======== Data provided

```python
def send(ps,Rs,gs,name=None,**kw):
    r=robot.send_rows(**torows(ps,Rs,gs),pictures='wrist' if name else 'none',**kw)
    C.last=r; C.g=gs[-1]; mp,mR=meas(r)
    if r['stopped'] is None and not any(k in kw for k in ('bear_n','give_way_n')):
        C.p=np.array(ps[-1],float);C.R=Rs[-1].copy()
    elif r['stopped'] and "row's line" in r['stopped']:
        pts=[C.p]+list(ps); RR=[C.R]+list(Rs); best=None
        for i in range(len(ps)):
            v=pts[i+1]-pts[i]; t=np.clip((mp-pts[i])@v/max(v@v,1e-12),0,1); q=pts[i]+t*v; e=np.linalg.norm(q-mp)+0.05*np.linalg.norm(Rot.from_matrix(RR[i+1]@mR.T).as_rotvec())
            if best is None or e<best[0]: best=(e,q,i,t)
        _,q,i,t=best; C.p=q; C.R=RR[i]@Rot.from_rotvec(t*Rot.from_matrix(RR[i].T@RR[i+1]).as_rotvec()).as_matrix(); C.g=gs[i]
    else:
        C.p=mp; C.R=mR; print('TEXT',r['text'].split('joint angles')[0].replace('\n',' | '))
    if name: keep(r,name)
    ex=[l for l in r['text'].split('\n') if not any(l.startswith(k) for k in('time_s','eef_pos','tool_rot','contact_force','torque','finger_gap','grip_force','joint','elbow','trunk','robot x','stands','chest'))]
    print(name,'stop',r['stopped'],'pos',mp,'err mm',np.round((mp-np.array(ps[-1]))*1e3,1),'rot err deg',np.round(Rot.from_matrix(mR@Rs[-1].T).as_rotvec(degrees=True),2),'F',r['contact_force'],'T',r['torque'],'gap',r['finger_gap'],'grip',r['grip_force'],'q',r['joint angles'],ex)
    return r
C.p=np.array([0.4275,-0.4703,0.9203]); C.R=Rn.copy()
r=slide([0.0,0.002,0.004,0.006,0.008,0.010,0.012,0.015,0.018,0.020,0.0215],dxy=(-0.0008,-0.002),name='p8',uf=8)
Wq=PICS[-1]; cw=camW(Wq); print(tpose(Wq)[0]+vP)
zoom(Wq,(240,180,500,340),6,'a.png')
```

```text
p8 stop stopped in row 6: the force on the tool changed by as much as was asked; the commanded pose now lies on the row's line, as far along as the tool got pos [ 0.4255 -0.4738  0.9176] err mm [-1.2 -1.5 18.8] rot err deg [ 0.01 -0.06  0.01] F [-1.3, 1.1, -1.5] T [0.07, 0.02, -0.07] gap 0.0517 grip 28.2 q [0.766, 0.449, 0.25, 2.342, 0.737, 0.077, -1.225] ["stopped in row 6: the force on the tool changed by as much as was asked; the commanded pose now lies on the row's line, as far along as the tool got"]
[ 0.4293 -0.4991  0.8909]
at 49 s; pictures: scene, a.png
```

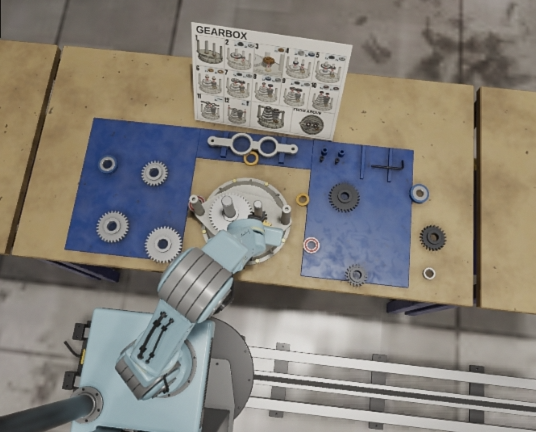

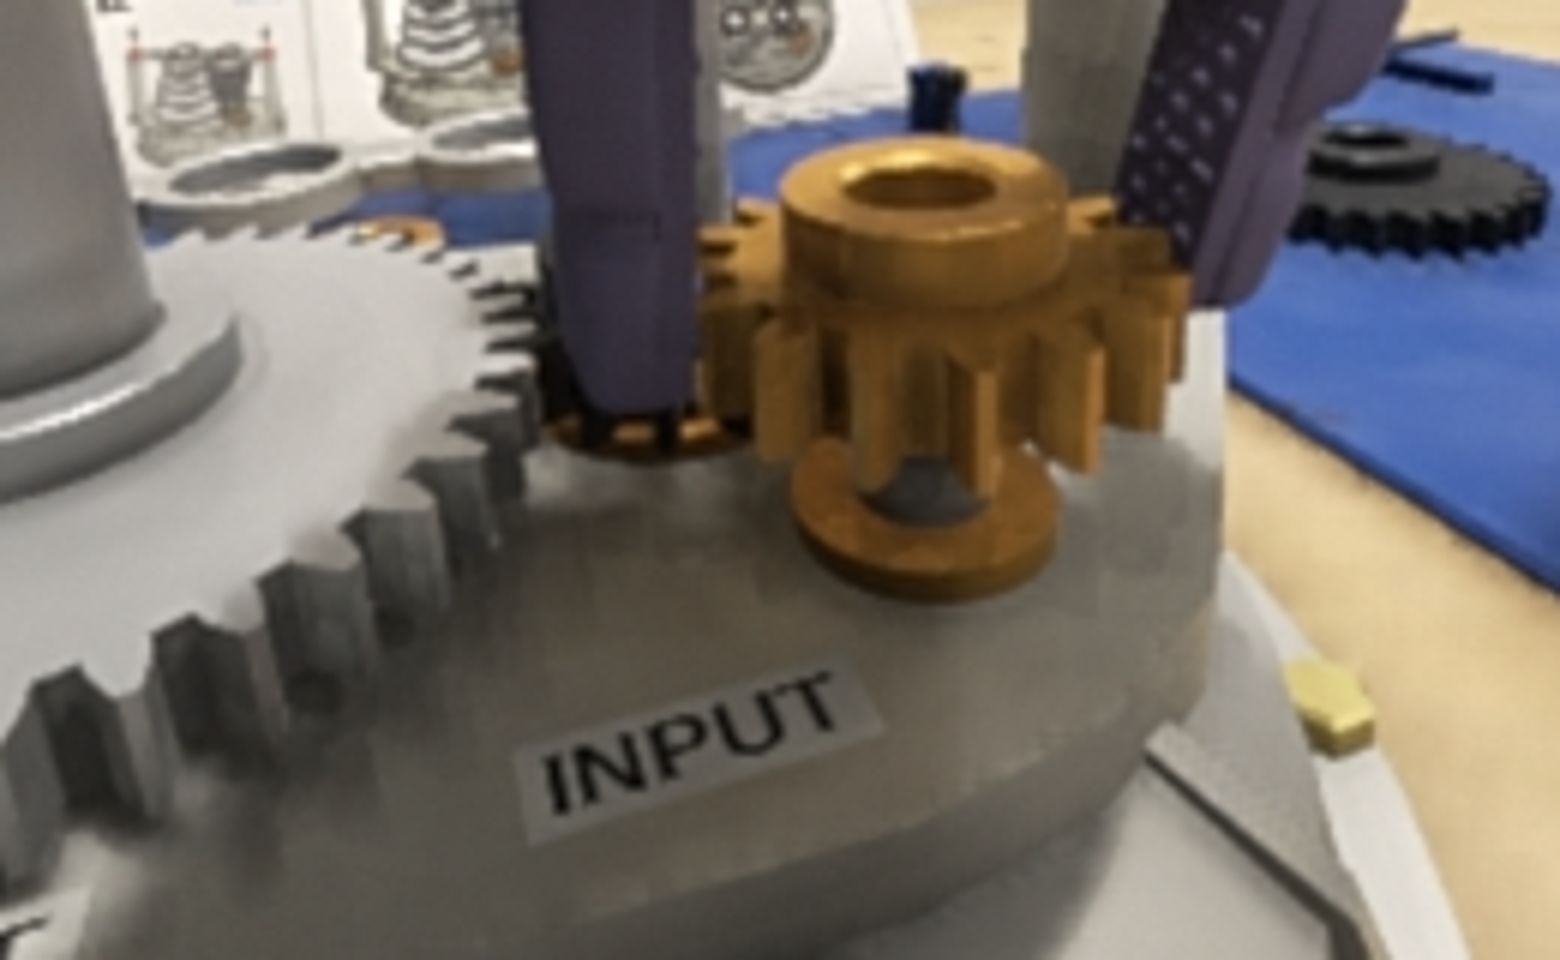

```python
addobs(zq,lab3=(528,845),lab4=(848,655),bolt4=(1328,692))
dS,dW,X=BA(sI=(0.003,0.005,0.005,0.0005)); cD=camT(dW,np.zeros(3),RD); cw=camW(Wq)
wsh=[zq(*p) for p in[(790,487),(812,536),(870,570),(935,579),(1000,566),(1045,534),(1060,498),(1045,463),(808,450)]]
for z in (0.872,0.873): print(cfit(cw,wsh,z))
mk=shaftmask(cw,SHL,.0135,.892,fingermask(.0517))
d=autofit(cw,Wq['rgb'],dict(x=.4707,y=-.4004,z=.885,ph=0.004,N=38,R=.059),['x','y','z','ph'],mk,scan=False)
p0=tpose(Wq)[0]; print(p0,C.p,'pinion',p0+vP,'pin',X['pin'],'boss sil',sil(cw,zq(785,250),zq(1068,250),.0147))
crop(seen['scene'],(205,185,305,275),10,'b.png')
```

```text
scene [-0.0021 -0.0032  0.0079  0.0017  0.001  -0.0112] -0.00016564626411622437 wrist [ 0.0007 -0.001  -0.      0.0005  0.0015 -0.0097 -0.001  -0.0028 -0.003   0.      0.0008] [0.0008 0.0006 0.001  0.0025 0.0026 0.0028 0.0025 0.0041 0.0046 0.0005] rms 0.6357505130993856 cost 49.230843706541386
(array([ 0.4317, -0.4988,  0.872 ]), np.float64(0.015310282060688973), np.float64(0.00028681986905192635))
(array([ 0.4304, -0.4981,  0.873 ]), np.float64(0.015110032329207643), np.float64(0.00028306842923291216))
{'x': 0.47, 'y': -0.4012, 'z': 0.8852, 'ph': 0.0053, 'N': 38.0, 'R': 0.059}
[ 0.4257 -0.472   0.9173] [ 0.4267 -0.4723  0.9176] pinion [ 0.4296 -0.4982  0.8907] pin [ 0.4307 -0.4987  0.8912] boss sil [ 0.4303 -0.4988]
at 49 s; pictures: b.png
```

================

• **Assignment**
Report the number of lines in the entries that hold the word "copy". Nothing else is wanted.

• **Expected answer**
2